AJI juga menyoroti meningkatnya praktik intimidasi, penghalangan liputan, serta pelabelan “berita negatif” terhadap karya jurnalistik kritis. Kondisi ini, jika dibiarkan, dapat mendorong media menarik atau melemahkan pemberitaan kritis pascabencana sehingga publik kehilangan hak atas informasi yang utuh dan akurat.
Studi yang tengah dijalankan AJI Indonesia menunjukkan tren swasensor di media nasional kian meningkat. “Jika represi terselubung terhadap pers terus berlangsung, kebebasan pers di Indonesia menghadapi ancaman serius dan berisiko mundur ke praktik otoritarianisme,” ujar Sunudyantoro, Ketua Bidang Pendidikan dan Etik AJI Indonesia.

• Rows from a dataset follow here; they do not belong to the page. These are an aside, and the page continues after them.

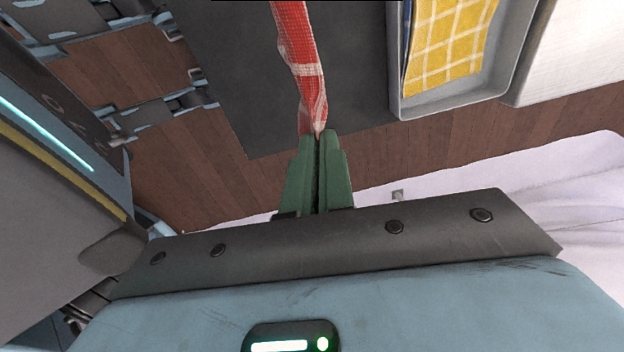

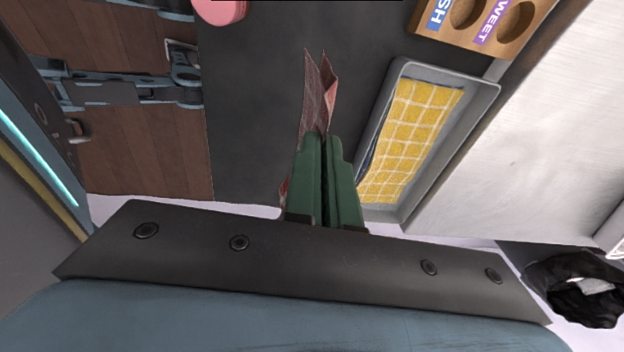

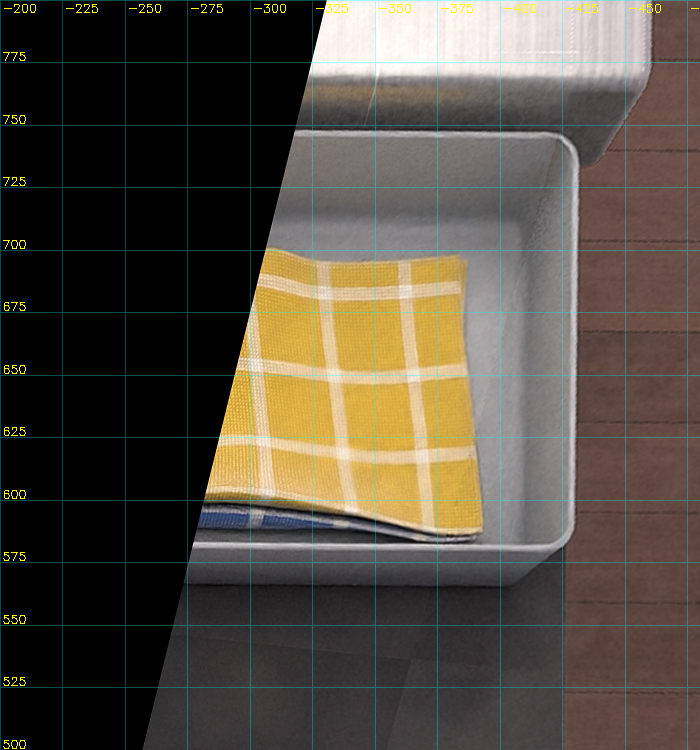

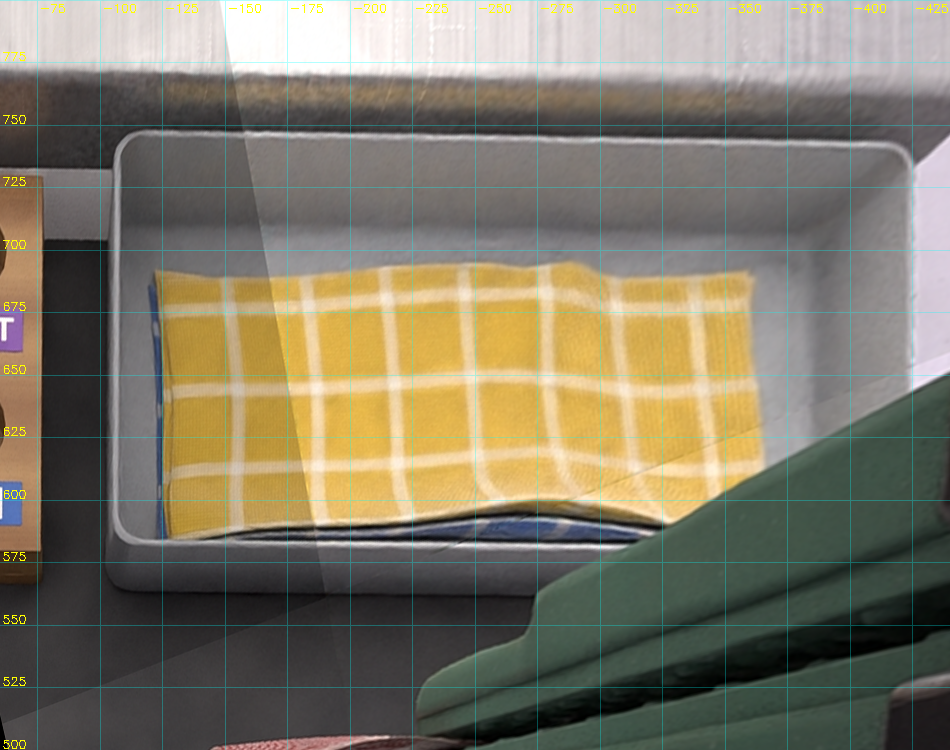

AJI menegaskan bahwa Undang-Undang Pers menjadi fondasi utama dalam menjamin fungsi pers sebagai penyampai informasi, kontrol sosial, dan sarana pendidikan publik, termasuk dalam situasi darurat bencana. Jurnalis bekerja berdasarkan prinsip jurnalistik melalui reportase lapangan, konfirmasi, serta verifikasi berlapis demi memastikan akurasi informasi.
Berdasarkan kondisi tersebut, AJI Indonesia menyampaikan empat tuntutan, yakni:
Kepala Staf TNI AD Jenderal Maruli Simanjuntak dan Sekretaris Kabinet Letkol Teddy Indra Wijaya diminta menarik kembali pernyataannya serta menyampaikan permintaan maaf kepada publik.

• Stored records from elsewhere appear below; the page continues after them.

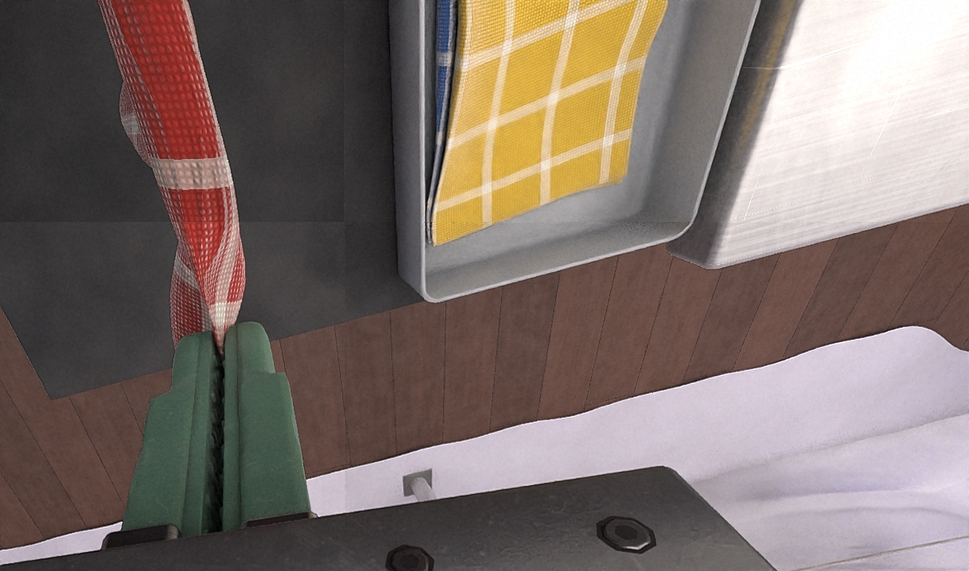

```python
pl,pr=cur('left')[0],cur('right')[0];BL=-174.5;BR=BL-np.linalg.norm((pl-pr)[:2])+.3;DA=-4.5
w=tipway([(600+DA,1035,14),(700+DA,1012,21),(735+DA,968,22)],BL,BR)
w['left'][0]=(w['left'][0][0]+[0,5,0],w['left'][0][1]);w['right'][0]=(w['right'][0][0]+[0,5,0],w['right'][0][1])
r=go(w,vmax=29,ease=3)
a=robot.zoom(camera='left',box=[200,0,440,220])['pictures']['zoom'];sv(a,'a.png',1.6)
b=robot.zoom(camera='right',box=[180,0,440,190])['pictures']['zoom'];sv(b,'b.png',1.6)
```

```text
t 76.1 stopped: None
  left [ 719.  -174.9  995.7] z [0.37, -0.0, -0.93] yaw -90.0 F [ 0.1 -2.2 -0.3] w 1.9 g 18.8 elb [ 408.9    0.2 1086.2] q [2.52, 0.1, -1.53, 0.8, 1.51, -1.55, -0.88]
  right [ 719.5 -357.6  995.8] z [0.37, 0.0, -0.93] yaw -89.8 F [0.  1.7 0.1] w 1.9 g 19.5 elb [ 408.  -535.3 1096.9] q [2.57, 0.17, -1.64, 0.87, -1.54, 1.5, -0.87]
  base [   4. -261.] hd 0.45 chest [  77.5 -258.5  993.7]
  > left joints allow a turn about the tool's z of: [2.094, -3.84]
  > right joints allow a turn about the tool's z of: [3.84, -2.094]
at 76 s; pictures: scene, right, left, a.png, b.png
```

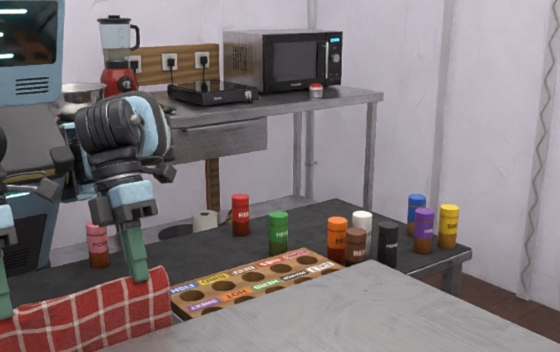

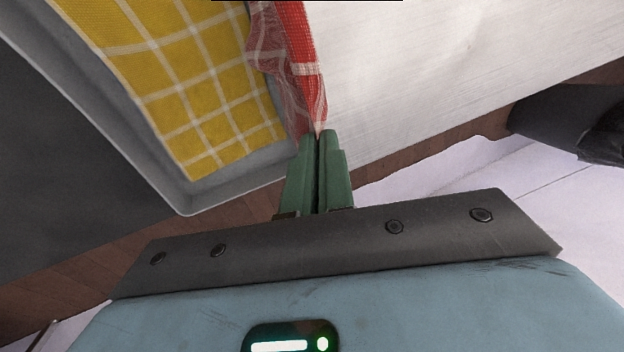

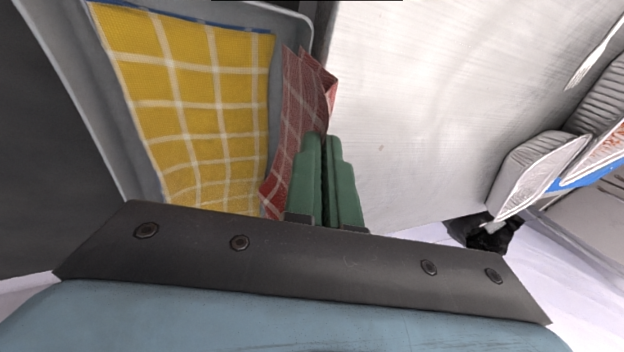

Pemerintah diminta membuka akses seluas-luasnya dan memberikan perlindungan keamanan bagi jurnalis dan media dalam meliput bencana di Aceh, Sumatra Utara, dan Sumatra Barat.
Dewan Pers didesak bersikap tegas untuk membela dan melindungi jurnalis serta media dari ancaman dan intimidasi.
Para pemimpin redaksi diminta menjaga independensi ruang redaksi dan tetap berpihak pada kepentingan publik.